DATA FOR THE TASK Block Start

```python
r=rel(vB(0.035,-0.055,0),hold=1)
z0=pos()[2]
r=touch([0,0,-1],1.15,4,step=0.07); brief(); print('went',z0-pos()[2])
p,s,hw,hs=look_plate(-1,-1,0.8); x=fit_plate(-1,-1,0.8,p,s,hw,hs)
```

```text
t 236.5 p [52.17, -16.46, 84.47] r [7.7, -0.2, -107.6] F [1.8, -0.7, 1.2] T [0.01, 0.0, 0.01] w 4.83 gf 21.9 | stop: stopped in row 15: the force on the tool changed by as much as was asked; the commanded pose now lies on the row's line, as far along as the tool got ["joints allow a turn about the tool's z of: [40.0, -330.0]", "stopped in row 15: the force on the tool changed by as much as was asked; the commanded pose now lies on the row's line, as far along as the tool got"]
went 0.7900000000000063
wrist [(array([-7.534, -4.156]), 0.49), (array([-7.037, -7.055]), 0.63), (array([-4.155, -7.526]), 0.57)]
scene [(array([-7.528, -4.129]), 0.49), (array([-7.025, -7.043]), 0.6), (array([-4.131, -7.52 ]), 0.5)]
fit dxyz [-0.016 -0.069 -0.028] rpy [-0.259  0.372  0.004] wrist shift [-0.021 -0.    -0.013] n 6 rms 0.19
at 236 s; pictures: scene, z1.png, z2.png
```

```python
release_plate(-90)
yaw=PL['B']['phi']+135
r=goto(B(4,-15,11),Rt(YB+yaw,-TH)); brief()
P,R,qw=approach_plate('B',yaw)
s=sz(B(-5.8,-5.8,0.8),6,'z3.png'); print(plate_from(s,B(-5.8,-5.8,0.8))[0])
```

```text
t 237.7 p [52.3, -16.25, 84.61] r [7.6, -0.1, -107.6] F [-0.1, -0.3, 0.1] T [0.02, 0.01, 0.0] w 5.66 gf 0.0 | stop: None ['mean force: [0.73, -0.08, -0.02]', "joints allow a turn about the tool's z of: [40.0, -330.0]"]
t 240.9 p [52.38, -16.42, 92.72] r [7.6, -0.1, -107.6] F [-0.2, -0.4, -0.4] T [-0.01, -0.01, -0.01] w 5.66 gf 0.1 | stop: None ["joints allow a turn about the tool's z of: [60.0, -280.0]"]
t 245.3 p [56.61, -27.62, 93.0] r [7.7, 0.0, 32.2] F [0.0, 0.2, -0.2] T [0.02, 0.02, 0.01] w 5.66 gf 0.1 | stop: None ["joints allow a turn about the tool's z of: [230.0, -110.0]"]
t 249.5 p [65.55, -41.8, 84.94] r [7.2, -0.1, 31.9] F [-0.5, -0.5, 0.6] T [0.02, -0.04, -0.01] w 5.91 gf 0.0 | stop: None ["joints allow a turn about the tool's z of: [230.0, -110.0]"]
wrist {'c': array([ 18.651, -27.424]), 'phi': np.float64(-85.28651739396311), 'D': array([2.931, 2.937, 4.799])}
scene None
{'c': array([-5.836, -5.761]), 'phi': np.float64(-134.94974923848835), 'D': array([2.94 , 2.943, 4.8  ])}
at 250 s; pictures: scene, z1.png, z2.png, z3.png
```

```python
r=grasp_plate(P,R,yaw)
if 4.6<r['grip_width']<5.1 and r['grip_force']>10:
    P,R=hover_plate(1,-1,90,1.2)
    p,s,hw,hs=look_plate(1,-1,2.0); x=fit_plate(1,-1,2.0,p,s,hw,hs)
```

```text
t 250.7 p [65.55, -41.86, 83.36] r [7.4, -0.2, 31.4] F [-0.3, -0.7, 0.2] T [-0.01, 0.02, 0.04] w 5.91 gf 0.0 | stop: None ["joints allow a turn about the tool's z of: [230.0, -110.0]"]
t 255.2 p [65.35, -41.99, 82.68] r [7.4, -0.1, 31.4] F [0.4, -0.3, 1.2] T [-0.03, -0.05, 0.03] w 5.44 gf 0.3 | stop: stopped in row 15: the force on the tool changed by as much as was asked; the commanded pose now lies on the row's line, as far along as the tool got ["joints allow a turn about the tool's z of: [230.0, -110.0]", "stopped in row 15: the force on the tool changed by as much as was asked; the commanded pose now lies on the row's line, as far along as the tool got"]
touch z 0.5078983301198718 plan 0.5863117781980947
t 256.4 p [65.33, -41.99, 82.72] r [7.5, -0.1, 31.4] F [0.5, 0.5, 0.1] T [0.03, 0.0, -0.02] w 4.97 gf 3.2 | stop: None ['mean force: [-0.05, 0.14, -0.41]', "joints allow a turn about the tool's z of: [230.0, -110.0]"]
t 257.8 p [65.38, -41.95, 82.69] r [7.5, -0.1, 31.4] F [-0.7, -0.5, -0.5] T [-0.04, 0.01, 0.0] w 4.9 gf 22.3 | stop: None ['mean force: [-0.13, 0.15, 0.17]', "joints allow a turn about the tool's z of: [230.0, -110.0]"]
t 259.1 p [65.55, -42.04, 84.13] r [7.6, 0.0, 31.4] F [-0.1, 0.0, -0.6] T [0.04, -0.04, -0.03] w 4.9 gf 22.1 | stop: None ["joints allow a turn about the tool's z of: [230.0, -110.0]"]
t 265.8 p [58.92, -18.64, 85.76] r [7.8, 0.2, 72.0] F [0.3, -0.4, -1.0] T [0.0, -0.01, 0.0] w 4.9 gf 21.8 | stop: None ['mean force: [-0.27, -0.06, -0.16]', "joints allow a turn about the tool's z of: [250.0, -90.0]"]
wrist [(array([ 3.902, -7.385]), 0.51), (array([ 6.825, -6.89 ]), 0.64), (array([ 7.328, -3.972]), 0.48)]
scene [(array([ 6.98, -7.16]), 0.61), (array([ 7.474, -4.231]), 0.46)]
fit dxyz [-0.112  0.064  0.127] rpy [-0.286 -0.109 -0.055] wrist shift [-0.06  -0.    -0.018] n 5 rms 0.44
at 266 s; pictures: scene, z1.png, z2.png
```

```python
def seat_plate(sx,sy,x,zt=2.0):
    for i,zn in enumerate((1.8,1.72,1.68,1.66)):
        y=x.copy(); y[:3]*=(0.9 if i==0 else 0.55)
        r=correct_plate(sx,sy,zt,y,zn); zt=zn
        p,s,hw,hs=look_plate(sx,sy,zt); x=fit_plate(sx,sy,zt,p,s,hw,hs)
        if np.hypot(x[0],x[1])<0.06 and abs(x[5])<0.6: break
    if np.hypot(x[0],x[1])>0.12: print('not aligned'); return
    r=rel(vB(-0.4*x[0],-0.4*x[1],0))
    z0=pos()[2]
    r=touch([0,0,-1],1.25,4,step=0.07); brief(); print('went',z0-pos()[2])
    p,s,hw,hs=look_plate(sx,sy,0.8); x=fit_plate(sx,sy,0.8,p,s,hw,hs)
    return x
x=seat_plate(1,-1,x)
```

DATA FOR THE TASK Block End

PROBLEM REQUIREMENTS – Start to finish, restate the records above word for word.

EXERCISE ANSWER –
```python
r=rel(vB(0.035,-0.055,0),hold=1)
z0=pos()[2]
r=touch([0,0,-1],1.15,4,step=0.07); brief(); print('went',z0-pos()[2])
p,s,hw,hs=look_plate(-1,-1,0.8); x=fit_plate(-1,-1,0.8,p,s,hw,hs)
```

```text
t 236.5 p [52.17, -16.46, 84.47] r [7.7, -0.2, -107.6] F [1.8, -0.7, 1.2] T [0.01, 0.0, 0.01] w 4.83 gf 21.9 | stop: stopped in row 15: the force on the tool changed by as much as was asked; the commanded pose now lies on the row's line, as far along as the tool got ["joints allow a turn about the tool's z of: [40.0, -330.0]", "stopped in row 15: the force on the tool changed by as much as was asked; the commanded pose now lies on the row's line, as far along as the tool got"]
went 0.7900000000000063
wrist [(array([-7.534, -4.156]), 0.49), (array([-7.037, -7.055]), 0.63), (array([-4.155, -7.526]), 0.57)]
scene [(array([-7.528, -4.129]), 0.49), (array([-7.025, -7.043]), 0.6), (array([-4.131, -7.52 ]), 0.5)]
fit dxyz [-0.016 -0.069 -0.028] rpy [-0.259  0.372  0.004] wrist shift [-0.021 -0.    -0.013] n 6 rms 0.19
at 236 s; pictures: scene, z1.png, z2.png
```

```python
release_plate(-90)
yaw=PL['B']['phi']+135
r=goto(B(4,-15,11),Rt(YB+yaw,-TH)); brief()
P,R,qw=approach_plate('B',yaw)
s=sz(B(-5.8,-5.8,0.8),6,'z3.png'); print(plate_from(s,B(-5.8,-5.8,0.8))[0])
```

```text
t 237.7 p [52.3, -16.25, 84.61] r [7.6, -0.1, -107.6] F [-0.1, -0.3, 0.1] T [0.02, 0.01, 0.0] w 5.66 gf 0.0 | stop: None ['mean force: [0.73, -0.08, -0.02]', "joints allow a turn about the tool's z of: [40.0, -330.0]"]
t 240.9 p [52.38, -16.42, 92.72] r [7.6, -0.1, -107.6] F [-0.2, -0.4, -0.4] T [-0.01, -0.01, -0.01] w 5.66 gf 0.1 | stop: None ["joints allow a turn about the tool's z of: [60.0, -280.0]"]
t 245.3 p [56.61, -27.62, 93.0] r [7.7, 0.0, 32.2] F [0.0, 0.2, -0.2] T [0.02, 0.02, 0.01] w 5.66 gf 0.1 | stop: None ["joints allow a turn about the tool's z of: [230.0, -110.0]"]
t 249.5 p [65.55, -41.8, 84.94] r [7.2, -0.1, 31.9] F [-0.5, -0.5, 0.6] T [0.02, -0.04, -0.01] w 5.91 gf 0.0 | stop: None ["joints allow a turn about the tool's z of: [230.0, -110.0]"]
wrist {'c': array([ 18.651, -27.424]), 'phi': np.float64(-85.28651739396311), 'D': array([2.931, 2.937, 4.799])}
scene None
{'c': array([-5.836, -5.761]), 'phi': np.float64(-134.94974923848835), 'D': array([2.94 , 2.943, 4.8  ])}
at 250 s; pictures: scene, z1.png, z2.png, z3.png
```

```python
r=grasp_plate(P,R,yaw)
if 4.6<r['grip_width']<5.1 and r['grip_force']>10:
    P,R=hover_plate(1,-1,90,1.2)
    p,s,hw,hs=look_plate(1,-1,2.0); x=fit_plate(1,-1,2.0,p,s,hw,hs)
```

```text
t 250.7 p [65.55, -41.86, 83.36] r [7.4, -0.2, 31.4] F [-0.3, -0.7, 0.2] T [-0.01, 0.02, 0.04] w 5.91 gf 0.0 | stop: None ["joints allow a turn about the tool's z of: [230.0, -110.0]"]
t 255.2 p [65.35, -41.99, 82.68] r [7.4, -0.1, 31.4] F [0.4, -0.3, 1.2] T [-0.03, -0.05, 0.03] w 5.44 gf 0.3 | stop: stopped in row 15: the force on the tool changed by as much as was asked; the commanded pose now lies on the row's line, as far along as the tool got ["joints allow a turn about the tool's z of: [230.0, -110.0]", "stopped in row 15: the force on the tool changed by as much as was asked; the commanded pose now lies on the row's line, as far along as the tool got"]
touch z 0.5078983301198718 plan 0.5863117781980947
t 256.4 p [65.33, -41.99, 82.72] r [7.5, -0.1, 31.4] F [0.5, 0.5, 0.1] T [0.03, 0.0, -0.02] w 4.97 gf 3.2 | stop: None ['mean force: [-0.05, 0.14, -0.41]', "joints allow a turn about the tool's z of: [230.0, -110.0]"]
t 257.8 p [65.38, -41.95, 82.69] r [7.5, -0.1, 31.4] F [-0.7, -0.5, -0.5] T [-0.04, 0.01, 0.0] w 4.9 gf 22.3 | stop: None ['mean force: [-0.13, 0.15, 0.17]', "joints allow a turn about the tool's z of: [230.0, -110.0]"]
t 259.1 p [65.55, -42.04, 84.13] r [7.6, 0.0, 31.4] F [-0.1, 0.0, -0.6] T [0.04, -0.04, -0.03] w 4.9 gf 22.1 | stop: None ["joints allow a turn about the tool's z of: [230.0, -110.0]"]
t 265.8 p [58.92, -18.64, 85.76] r [7.8, 0.2, 72.0] F [0.3, -0.4, -1.0] T [0.0, -0.01, 0.0] w 4.9 gf 21.8 | stop: None ['mean force: [-0.27, -0.06, -0.16]', "joints allow a turn about the tool's z of: [250.0, -90.0]"]
wrist [(array([ 3.902, -7.385]), 0.51), (array([ 6.825, -6.89 ]), 0.64), (array([ 7.328, -3.972]), 0.48)]
scene [(array([ 6.98, -7.16]), 0.61), (array([ 7.474, -4.231]), 0.46)]
fit dxyz [-0.112  0.064  0.127] rpy [-0.286 -0.109 -0.055] wrist shift [-0.06  -0.    -0.018] n 5 rms 0.44
at 266 s; pictures: scene, z1.png, z2.png
```

```python
def seat_plate(sx,sy,x,zt=2.0):
    for i,zn in enumerate((1.8,1.72,1.68,1.66)):
        y=x.copy(); y[:3]*=(0.9 if i==0 else 0.55)
        r=correct_plate(sx,sy,zt,y,zn); zt=zn
        p,s,hw,hs=look_plate(sx,sy,zt); x=fit_plate(sx,sy,zt,p,s,hw,hs)
        if np.hypot(x[0],x[1])<0.06 and abs(x[5])<0.6: break
    if np.hypot(x[0],x[1])>0.12: print('not aligned'); return
    r=rel(vB(-0.4*x[0],-0.4*x[1],0))
    z0=pos()[2]
    r=touch([0,0,-1],1.25,4,step=0.07); brief(); print('went',z0-pos()[2])
    p,s,hw,hs=look_plate(sx,sy,0.8); x=fit_plate(sx,sy,0.8,p,s,hw,hs)
    return x
x=seat_plate(1,-1,x)
```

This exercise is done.